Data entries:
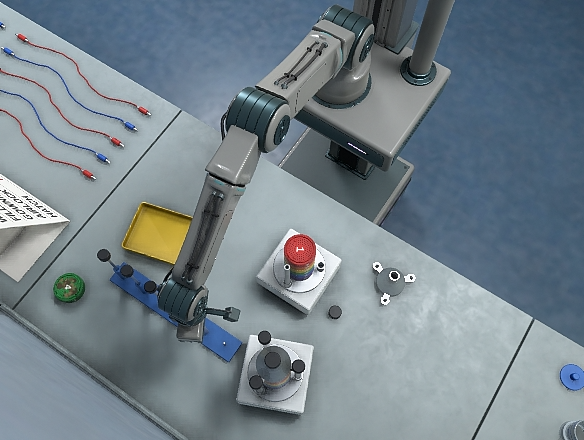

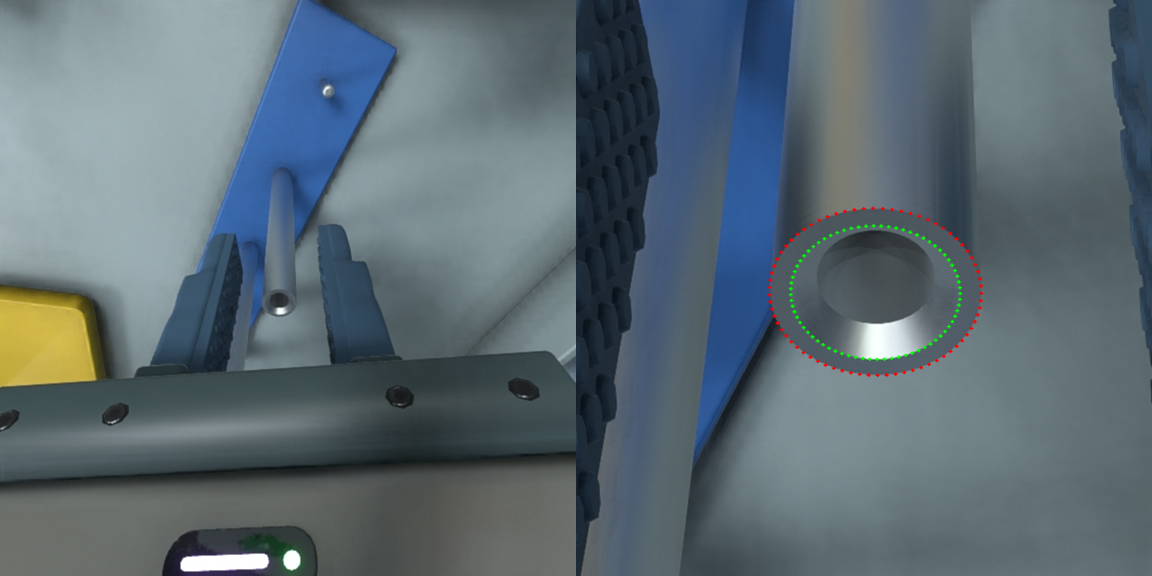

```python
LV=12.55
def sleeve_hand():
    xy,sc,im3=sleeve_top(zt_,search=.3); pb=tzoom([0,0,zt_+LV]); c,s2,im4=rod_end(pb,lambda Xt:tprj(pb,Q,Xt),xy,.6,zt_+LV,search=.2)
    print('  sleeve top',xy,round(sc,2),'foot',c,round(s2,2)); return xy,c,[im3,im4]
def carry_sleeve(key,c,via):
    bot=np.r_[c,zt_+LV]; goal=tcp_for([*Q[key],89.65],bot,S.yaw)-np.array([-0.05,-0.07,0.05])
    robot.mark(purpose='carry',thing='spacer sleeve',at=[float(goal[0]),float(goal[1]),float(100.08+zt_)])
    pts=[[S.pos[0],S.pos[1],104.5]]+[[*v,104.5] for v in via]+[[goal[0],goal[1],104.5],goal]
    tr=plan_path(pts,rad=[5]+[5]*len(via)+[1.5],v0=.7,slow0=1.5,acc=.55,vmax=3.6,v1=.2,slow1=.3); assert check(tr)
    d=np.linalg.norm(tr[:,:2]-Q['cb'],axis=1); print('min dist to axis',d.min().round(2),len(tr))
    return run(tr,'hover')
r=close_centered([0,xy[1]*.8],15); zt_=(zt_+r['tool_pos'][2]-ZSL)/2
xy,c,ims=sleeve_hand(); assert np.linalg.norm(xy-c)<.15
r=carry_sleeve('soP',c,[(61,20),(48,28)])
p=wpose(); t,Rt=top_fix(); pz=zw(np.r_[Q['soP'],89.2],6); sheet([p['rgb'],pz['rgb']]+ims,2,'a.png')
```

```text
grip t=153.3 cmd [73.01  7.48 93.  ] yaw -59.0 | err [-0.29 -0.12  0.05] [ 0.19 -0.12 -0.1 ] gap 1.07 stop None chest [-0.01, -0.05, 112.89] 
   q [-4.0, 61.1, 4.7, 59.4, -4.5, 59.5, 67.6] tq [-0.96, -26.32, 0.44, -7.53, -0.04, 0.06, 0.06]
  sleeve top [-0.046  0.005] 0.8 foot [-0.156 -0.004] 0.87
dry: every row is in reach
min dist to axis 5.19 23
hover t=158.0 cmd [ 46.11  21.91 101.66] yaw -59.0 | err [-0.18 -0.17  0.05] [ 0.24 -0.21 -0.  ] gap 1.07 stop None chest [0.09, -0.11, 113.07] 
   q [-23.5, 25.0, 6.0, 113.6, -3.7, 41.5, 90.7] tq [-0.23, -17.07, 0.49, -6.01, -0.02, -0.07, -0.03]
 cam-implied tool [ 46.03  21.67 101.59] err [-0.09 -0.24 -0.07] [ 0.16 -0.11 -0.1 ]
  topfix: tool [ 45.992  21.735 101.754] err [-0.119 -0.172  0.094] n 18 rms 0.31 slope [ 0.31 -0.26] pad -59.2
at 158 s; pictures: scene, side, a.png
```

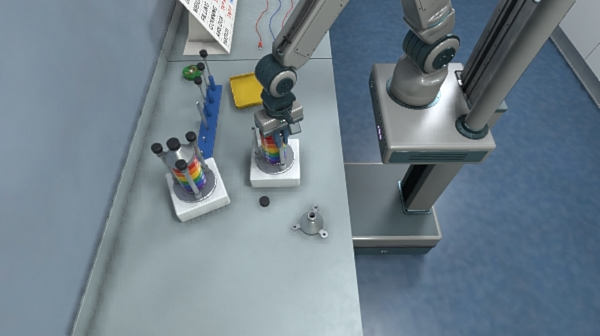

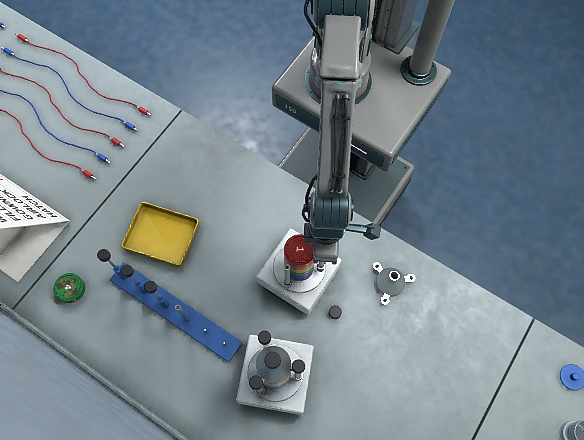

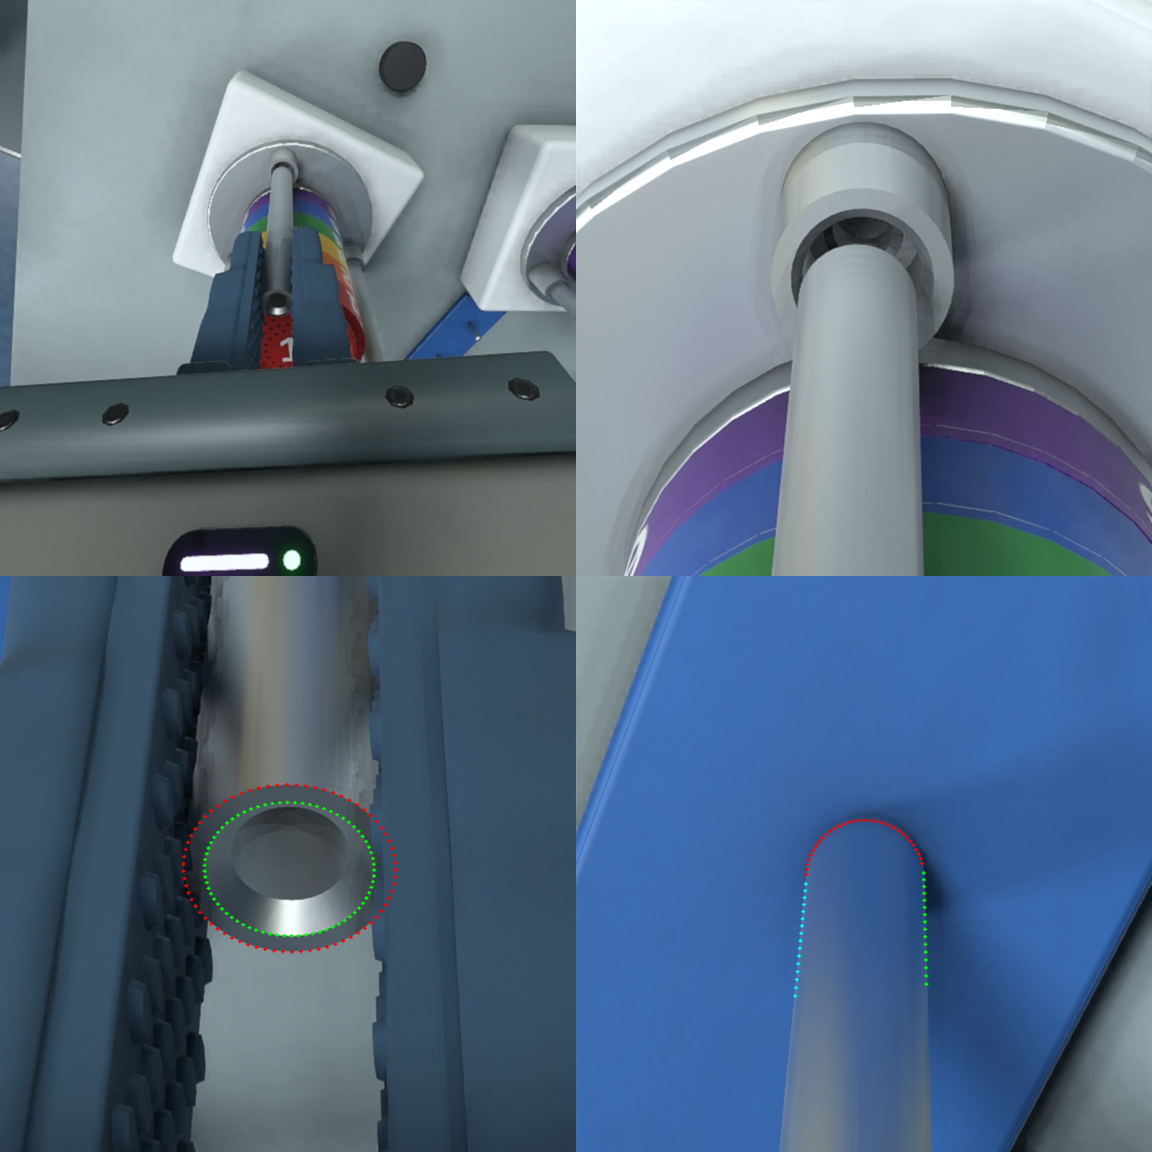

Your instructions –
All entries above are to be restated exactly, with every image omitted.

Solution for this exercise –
```python
LV=12.55
def sleeve_hand():
    xy,sc,im3=sleeve_top(zt_,search=.3); pb=tzoom([0,0,zt_+LV]); c,s2,im4=rod_end(pb,lambda Xt:tprj(pb,Q,Xt),xy,.6,zt_+LV,search=.2)
    print('  sleeve top',xy,round(sc,2),'foot',c,round(s2,2)); return xy,c,[im3,im4]
def carry_sleeve(key,c,via):
    bot=np.r_[c,zt_+LV]; goal=tcp_for([*Q[key],89.65],bot,S.yaw)-np.array([-0.05,-0.07,0.05])
    robot.mark(purpose='carry',thing='spacer sleeve',at=[float(goal[0]),float(goal[1]),float(100.08+zt_)])
    pts=[[S.pos[0],S.pos[1],104.5]]+[[*v,104.5] for v in via]+[[goal[0],goal[1],104.5],goal]
    tr=plan_path(pts,rad=[5]+[5]*len(via)+[1.5],v0=.7,slow0=1.5,acc=.55,vmax=3.6,v1=.2,slow1=.3); assert check(tr)
    d=np.linalg.norm(tr[:,:2]-Q['cb'],axis=1); print('min dist to axis',d.min().round(2),len(tr))
    return run(tr,'hover')
r=close_centered([0,xy[1]*.8],15); zt_=(zt_+r['tool_pos'][2]-ZSL)/2
xy,c,ims=sleeve_hand(); assert np.linalg.norm(xy-c)<.15
r=carry_sleeve('soP',c,[(61,20),(48,28)])
p=wpose(); t,Rt=top_fix(); pz=zw(np.r_[Q['soP'],89.2],6); sheet([p['rgb'],pz['rgb']]+ims,2,'a.png')
```

```text
grip t=153.3 cmd [73.01  7.48 93.  ] yaw -59.0 | err [-0.29 -0.12  0.05] [ 0.19 -0.12 -0.1 ] gap 1.07 stop None chest [-0.01, -0.05, 112.89] 
   q [-4.0, 61.1, 4.7, 59.4, -4.5, 59.5, 67.6] tq [-0.96, -26.32, 0.44, -7.53, -0.04, 0.06, 0.06]
  sleeve top [-0.046  0.005] 0.8 foot [-0.156 -0.004] 0.87
dry: every row is in reach
min dist to axis 5.19 23
hover t=158.0 cmd [ 46.11  21.91 101.66] yaw -59.0 | err [-0.18 -0.17  0.05] [ 0.24 -0.21 -0.  ] gap 1.07 stop None chest [0.09, -0.11, 113.07] 
   q [-23.5, 25.0, 6.0, 113.6, -3.7, 41.5, 90.7] tq [-0.23, -17.07, 0.49, -6.01, -0.02, -0.07, -0.03]
 cam-implied tool [ 46.03  21.67 101.59] err [-0.09 -0.24 -0.07] [ 0.16 -0.11 -0.1 ]
  topfix: tool [ 45.992  21.735 101.754] err [-0.119 -0.172  0.094] n 18 rms 0.31 slope [ 0.31 -0.26] pad -59.2
at 158 s; pictures: scene, side, a.png
```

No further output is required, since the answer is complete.